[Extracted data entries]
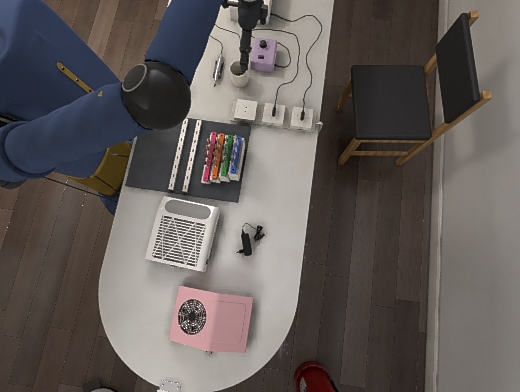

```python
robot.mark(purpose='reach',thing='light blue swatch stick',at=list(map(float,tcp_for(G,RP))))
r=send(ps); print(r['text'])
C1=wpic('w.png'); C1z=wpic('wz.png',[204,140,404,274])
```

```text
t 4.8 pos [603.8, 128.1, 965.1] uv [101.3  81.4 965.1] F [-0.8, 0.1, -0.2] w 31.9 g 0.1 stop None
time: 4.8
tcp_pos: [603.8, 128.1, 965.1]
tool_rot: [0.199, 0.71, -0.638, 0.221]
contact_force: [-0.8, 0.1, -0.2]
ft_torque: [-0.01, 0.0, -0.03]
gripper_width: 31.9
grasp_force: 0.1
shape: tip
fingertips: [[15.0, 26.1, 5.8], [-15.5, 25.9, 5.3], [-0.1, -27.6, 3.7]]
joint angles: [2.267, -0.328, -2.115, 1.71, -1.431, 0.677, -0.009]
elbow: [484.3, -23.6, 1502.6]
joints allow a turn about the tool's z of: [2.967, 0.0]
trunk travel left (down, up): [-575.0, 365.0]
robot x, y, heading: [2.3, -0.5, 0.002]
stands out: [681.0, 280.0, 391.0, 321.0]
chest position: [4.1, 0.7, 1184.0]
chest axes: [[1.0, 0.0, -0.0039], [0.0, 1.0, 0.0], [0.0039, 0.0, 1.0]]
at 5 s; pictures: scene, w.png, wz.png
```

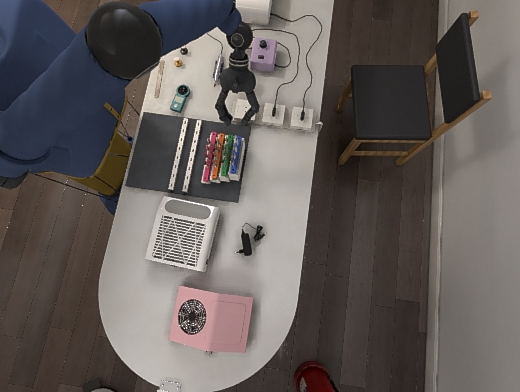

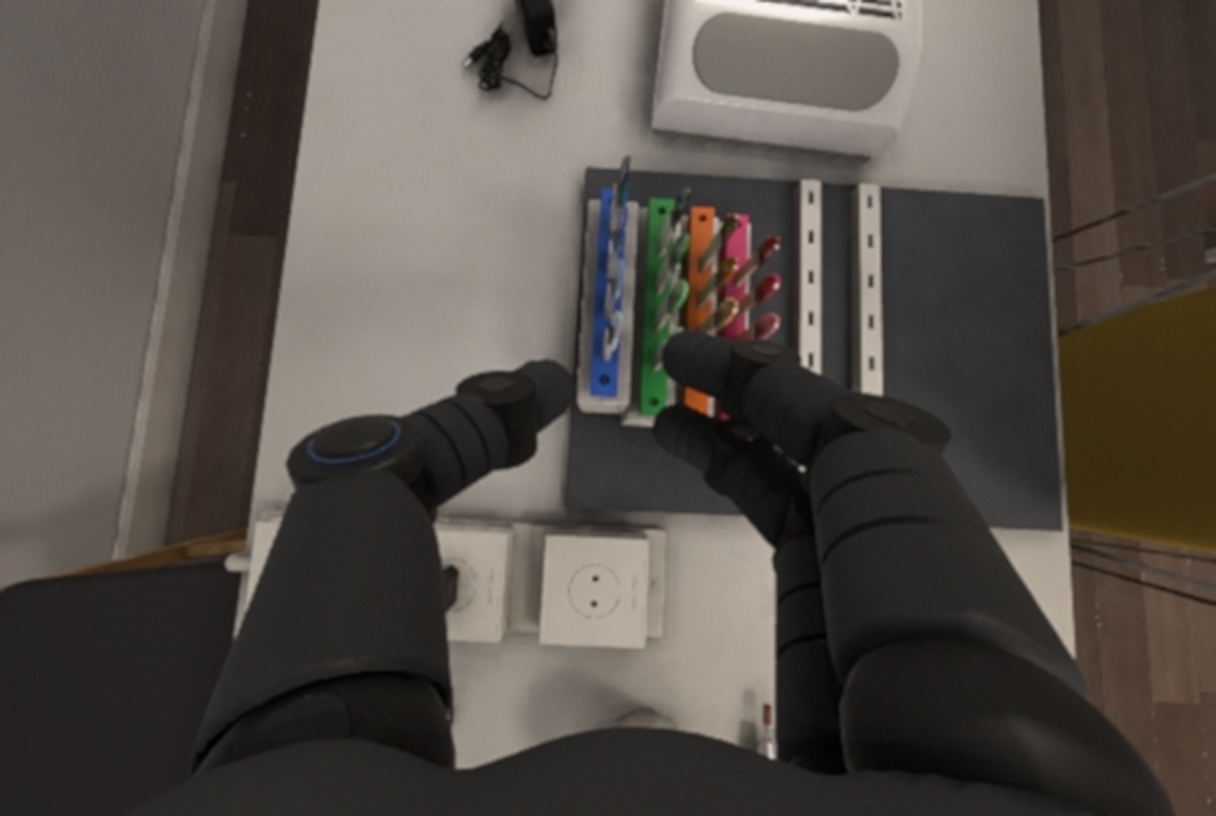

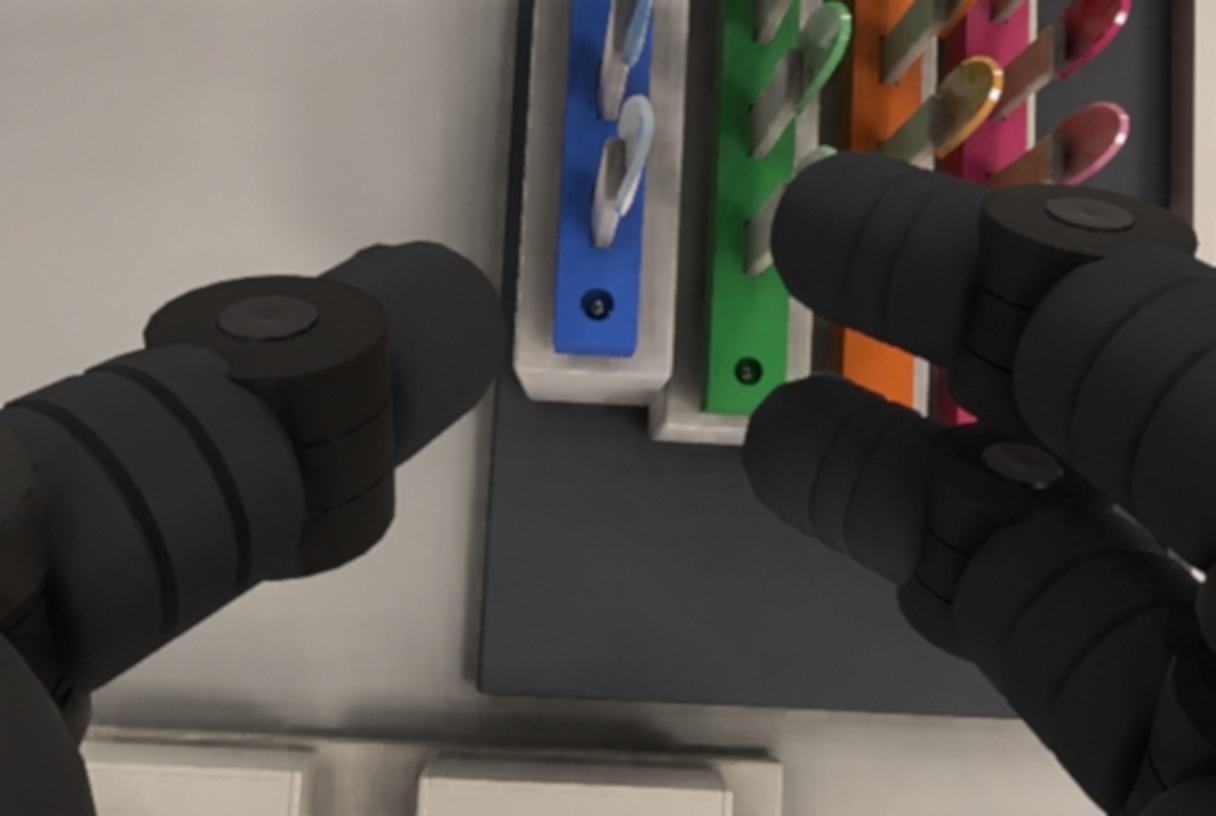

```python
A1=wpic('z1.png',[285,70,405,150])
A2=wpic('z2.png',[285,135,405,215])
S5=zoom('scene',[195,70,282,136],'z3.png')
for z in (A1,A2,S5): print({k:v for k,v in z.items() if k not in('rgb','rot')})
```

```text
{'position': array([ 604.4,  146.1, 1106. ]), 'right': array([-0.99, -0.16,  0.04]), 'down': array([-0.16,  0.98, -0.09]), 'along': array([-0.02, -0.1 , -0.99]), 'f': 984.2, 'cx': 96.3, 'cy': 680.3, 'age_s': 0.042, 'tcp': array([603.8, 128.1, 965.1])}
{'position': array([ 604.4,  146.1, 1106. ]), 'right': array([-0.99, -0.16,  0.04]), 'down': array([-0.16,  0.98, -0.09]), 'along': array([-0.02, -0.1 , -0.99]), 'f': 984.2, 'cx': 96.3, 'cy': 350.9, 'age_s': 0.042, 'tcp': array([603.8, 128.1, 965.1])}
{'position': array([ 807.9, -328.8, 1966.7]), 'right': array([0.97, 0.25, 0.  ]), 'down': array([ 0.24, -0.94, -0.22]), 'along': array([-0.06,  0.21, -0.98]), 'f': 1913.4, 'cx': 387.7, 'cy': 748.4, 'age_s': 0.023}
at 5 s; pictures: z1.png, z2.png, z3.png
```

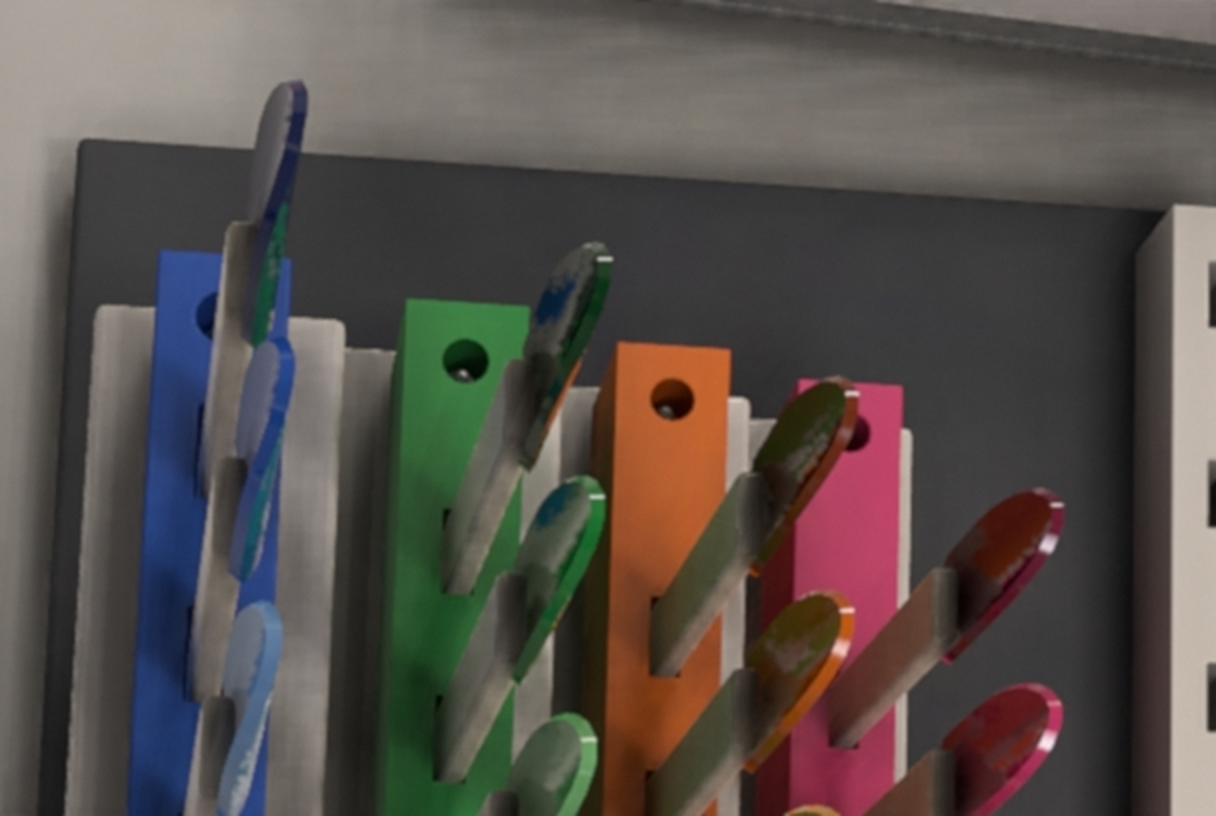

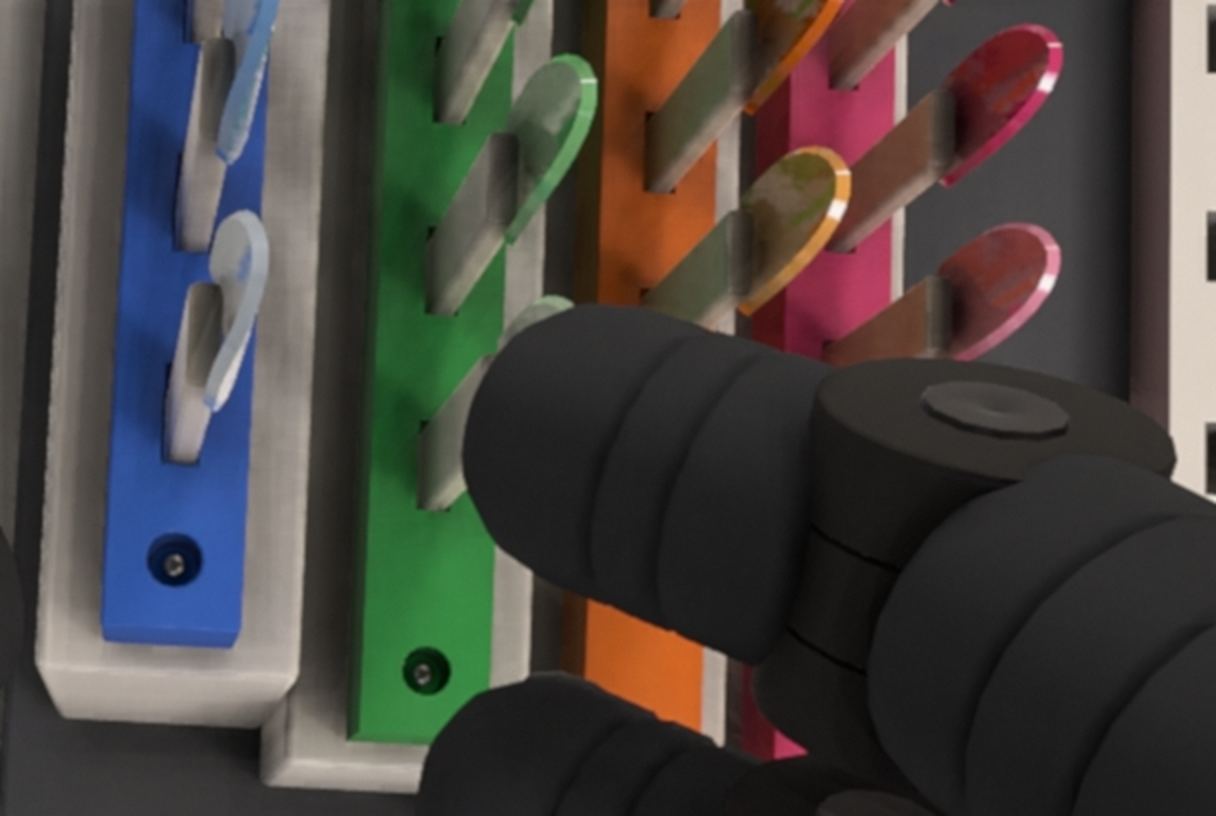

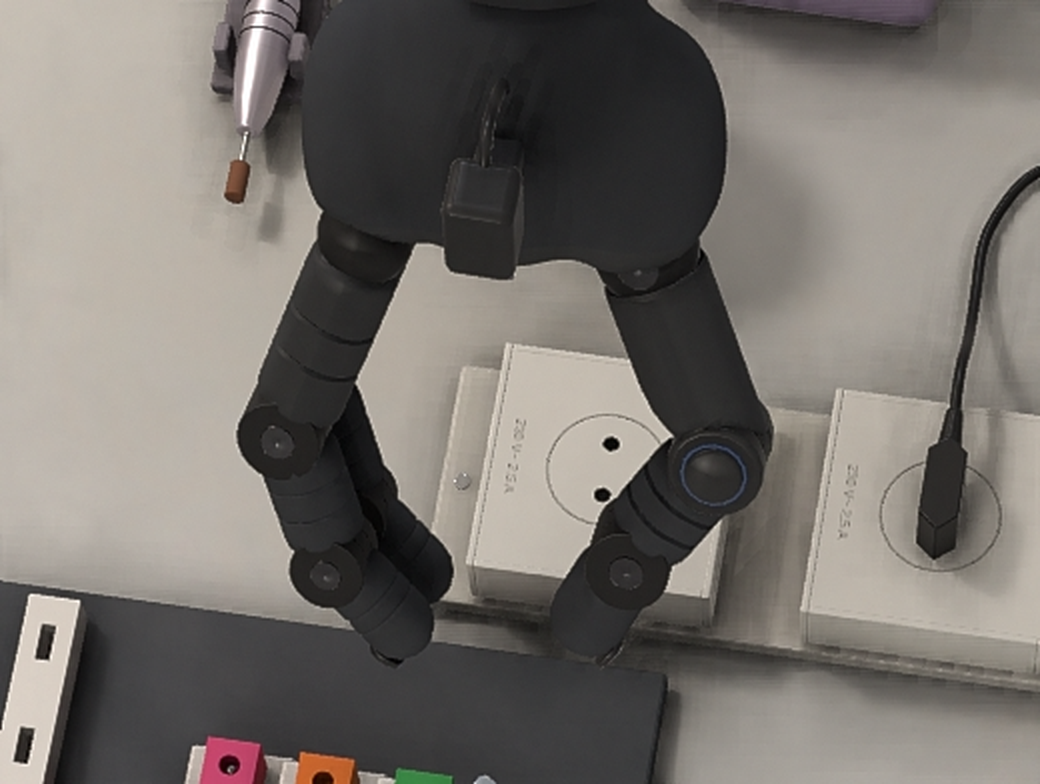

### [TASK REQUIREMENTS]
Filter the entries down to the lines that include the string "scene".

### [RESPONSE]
at 5 s; pictures: scene, w.png, wz.png
S5=zoom('scene',[195,70,282,136],'z3.png')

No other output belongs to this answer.